一辆老旧救护车恰好冲进来,车门一开,医护们迅速往下抬担架,四个被炸烂的小孩,浑身盖着灰土,头皮像塑料袋一样破掉,血流了一脖子。
魁梧的黑人司机跳下车指挥,“前两个担架死了,直接送太平间!后两个送手术室!”
说完,司机看向周围的难民们,“没捐过血的来几个人,要O型血!”
顿时有几个难民出列,跟着医生匆匆进楼。
摄影机记录了全过程,记者乌沙站到救护车前,指了指破碎的窗玻璃。
“这块玻璃是今天凌晨去接一个孕妇时,被子弹打碎的,不像是狙击手的子弹,像城外发射的流弹,一些重机枪在超越射击时会射进城里来,有一个护士被打伤了手臂。”
“这是最后一辆完好的救护车,救护车至少可以不被狙击手攻击,可以接城区边缘的病人,如果这辆车再坏掉,只能用普通小货车,而狙击手会无差别射击货车司机和车胎!”
“即便车顶画上红十字也不管用,因为武装分子宣称,有些守城部队在用虚假的医疗车运送重武器,医院提出过向武装分子通报车牌号,但狙击手看不清车牌。”
乌沙走进医院大楼,走廊里一地伤员,吊瓶架林立,景象极为壮观。
宋河有点吃不下去了,咣当放下筷子,把拉面碗往旁边一推。
视频里一些镜头惨烈到需要打马赛克,他仿佛能透过屏幕,闻到走廊里的血味、汗臭味、尿味和消毒药水味儿,无数细菌病毒在空气中肆虐。

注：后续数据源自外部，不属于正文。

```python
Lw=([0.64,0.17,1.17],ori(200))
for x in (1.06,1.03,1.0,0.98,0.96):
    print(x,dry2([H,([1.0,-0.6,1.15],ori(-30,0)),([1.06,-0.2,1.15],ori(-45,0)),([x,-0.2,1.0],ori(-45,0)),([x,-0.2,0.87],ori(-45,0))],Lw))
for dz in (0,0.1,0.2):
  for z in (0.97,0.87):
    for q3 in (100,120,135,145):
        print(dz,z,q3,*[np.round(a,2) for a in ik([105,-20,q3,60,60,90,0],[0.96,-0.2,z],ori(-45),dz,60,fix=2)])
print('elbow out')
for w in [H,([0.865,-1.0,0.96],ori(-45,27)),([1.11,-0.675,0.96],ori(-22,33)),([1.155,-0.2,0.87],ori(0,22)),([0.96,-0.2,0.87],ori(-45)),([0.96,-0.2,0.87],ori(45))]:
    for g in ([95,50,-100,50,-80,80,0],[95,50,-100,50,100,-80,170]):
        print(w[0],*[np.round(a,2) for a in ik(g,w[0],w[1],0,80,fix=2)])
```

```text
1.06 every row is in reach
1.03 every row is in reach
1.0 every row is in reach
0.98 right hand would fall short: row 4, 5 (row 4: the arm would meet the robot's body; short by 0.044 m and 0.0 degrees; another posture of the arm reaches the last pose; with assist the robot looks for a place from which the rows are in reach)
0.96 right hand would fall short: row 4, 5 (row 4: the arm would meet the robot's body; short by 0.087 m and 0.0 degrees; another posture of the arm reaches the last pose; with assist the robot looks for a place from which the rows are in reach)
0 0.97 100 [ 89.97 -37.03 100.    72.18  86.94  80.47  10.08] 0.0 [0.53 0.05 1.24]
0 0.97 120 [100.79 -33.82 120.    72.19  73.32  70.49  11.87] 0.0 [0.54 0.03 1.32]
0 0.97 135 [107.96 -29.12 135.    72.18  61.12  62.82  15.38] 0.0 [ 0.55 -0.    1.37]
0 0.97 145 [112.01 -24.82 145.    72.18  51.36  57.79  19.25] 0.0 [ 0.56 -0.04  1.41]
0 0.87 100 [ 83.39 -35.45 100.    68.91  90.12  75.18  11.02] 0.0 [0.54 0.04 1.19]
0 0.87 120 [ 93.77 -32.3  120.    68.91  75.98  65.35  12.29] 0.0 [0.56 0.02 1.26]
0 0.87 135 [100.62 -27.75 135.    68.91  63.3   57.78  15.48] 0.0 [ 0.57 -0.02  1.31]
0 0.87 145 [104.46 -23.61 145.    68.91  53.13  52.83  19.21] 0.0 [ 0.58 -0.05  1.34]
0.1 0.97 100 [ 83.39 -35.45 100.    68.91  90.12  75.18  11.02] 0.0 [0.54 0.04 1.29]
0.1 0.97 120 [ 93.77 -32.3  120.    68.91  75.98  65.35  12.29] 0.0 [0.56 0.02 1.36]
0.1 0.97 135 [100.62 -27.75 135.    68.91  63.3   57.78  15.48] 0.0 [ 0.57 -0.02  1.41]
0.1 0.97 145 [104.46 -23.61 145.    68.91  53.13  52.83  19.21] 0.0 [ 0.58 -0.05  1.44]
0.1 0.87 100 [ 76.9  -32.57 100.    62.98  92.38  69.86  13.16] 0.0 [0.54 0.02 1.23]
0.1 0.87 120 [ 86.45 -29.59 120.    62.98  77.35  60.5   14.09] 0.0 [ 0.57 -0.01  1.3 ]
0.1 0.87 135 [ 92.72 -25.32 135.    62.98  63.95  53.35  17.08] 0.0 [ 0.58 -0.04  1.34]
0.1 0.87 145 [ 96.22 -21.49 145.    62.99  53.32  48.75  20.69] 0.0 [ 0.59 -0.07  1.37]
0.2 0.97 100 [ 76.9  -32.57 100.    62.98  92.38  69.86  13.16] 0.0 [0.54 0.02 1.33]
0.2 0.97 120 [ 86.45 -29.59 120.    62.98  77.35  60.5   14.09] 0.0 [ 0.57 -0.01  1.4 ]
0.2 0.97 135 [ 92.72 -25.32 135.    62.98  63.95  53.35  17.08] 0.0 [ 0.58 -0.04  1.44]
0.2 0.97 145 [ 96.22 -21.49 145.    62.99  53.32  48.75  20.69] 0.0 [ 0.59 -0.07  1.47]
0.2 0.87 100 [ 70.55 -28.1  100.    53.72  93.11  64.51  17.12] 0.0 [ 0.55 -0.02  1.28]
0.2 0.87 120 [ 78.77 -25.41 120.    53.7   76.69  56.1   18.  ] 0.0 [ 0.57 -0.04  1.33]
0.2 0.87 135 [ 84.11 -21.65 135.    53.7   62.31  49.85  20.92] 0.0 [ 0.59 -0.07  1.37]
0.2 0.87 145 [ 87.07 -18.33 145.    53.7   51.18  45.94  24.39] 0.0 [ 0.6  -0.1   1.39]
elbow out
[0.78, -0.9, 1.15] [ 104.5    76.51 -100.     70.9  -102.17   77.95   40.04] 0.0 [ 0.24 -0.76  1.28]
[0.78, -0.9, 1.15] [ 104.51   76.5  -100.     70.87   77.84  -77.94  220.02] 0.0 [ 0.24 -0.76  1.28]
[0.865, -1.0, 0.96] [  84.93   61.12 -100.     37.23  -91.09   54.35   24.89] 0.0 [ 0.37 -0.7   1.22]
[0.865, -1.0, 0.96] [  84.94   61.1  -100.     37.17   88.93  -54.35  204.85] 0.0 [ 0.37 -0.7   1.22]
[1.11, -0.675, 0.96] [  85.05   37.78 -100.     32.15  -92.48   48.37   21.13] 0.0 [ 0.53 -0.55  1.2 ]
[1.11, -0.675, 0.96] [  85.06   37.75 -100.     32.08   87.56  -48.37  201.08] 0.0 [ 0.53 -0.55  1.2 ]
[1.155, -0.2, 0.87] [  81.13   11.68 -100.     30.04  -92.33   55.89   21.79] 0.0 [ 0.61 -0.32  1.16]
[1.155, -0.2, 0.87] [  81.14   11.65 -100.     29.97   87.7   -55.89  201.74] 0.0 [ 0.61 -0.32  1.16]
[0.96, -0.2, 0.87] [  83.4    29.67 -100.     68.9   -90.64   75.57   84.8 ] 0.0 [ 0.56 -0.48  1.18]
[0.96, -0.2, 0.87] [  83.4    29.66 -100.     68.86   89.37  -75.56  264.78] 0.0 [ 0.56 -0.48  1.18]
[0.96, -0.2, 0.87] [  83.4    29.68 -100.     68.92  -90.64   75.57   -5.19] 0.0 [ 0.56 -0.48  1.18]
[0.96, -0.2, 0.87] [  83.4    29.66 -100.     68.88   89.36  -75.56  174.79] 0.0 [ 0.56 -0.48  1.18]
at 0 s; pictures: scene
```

“交战火力至少不该殃及无辜平民,但我们可以看到,医院里绝大多数死伤是平民,妇女老人和小孩的占比非常多!”
“太平间放在地下室,我们来看一下。”
乌沙沿着楼梯下去,进入惨白的太平间,许多冰柜堆在屋里,侧边还有雪糕广告。
“这周比平时多了四百多具尸体,而且交通中断难以向外运输,导致很多尸体只能放在雪糕柜里,雪糕柜从附近的超市临时征用过来,这些已经是全部,如果尸体数进一步上升,连雪糕柜也会不够用。”
“我们稍等几分钟,医院院长正在给病人做手术,等手术结束,我们采访一下院长。”
乌沙带着摄影师离开太平间,在医院里游荡着拍摄。
病人数量惊人的多,病床上的病人全是横着躺,一张床躺六个人,地板上不少人在睡觉,乌沙几乎无处下脚。
终于,手术室大门推开,乌沙匆匆冲过去,拦住了院长,一个白头发的黑人老头,脸戴绿色口罩,神情满是疲惫。
“我们是半岛电视台的记者,这次采访会面向全世界播出,医院现在有什么困难比较急迫吗?”乌沙直截了当地问。
“什么都缺。”院长有些头晕,靠着墙站好,“水、电、药、血都缺!”
“水还够用一星期左右,不过我们可以派一些人冒险去附近的水井打水,用消毒片处理一下应该能用。”院长继续说。
“供电昨晚空袭时中断了四个小时,是靠医院的备用电源挺过来的,我刚给一个电力工程师做了断骨夹板,他说他可以想办法去街上弄一些汽车蓄电池回来,能勉强维持医疗设备的电量。至于手术灯,我们可以用蜡烛和手电筒代替。”
“药也很缺,不过还能挺两个星期左右,前提是不要出现大规模空袭,如果再来两场空袭,我们的药会立刻告罄!”
“最缺的其实是血!”院长用手摸头,气喘吁吁,显然头晕的劲儿又上来了。
“血库还有多少存量?”乌沙连忙问。